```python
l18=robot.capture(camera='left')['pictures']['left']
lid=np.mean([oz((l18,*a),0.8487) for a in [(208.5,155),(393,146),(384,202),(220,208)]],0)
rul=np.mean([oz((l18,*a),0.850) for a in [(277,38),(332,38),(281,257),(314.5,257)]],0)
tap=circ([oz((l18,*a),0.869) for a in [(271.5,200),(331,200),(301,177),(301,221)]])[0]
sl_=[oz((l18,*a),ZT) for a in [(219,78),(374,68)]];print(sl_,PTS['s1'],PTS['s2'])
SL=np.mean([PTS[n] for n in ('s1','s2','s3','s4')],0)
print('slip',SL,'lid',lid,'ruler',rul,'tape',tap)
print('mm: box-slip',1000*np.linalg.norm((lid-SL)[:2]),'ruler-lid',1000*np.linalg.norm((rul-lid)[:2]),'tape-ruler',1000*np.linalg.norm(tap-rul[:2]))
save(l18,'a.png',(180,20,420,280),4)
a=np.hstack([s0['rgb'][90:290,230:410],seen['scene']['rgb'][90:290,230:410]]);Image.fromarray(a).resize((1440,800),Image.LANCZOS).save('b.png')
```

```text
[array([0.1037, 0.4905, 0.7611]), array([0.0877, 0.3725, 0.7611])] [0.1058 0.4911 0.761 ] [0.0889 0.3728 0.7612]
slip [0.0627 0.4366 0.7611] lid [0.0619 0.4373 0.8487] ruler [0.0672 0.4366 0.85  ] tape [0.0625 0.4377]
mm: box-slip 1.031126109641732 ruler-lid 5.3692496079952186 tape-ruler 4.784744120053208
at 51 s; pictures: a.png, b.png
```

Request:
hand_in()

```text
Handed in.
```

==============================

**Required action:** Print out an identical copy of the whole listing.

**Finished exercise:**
```python
l18=robot.capture(camera='left')['pictures']['left']
lid=np.mean([oz((l18,*a),0.8487) for a in [(208.5,155),(393,146),(384,202),(220,208)]],0)
rul=np.mean([oz((l18,*a),0.850) for a in [(277,38),(332,38),(281,257),(314.5,257)]],0)
tap=circ([oz((l18,*a),0.869) for a in [(271.5,200),(331,200),(301,177),(301,221)]])[0]
sl_=[oz((l18,*a),ZT) for a in [(219,78),(374,68)]];print(sl_,PTS['s1'],PTS['s2'])
SL=np.mean([PTS[n] for n in ('s1','s2','s3','s4')],0)
print('slip',SL,'lid',lid,'ruler',rul,'tape',tap)
print('mm: box-slip',1000*np.linalg.norm((lid-SL)[:2]),'ruler-lid',1000*np.linalg.norm((rul-lid)[:2]),'tape-ruler',1000*np.linalg.norm(tap-rul[:2]))
save(l18,'a.png',(180,20,420,280),4)
a=np.hstack([s0['rgb'][90:290,230:410],seen['scene']['rgb'][90:290,230:410]]);Image.fromarray(a).resize((1440,800),Image.LANCZOS).save('b.png')
```

```text
[array([0.1037, 0.4905, 0.7611]), array([0.0877, 0.3725, 0.7611])] [0.1058 0.4911 0.761 ] [0.0889 0.3728 0.7612]
slip [0.0627 0.4366 0.7611] lid [0.0619 0.4373 0.8487] ruler [0.0672 0.4366 0.85  ] tape [0.0625 0.4377]
mm: box-slip 1.031126109641732 ruler-lid 5.3692496079952186 tape-ruler 4.784744120053208
at 51 s; pictures: a.png, b.png
```

Request:
hand_in()

```text
Handed in.
```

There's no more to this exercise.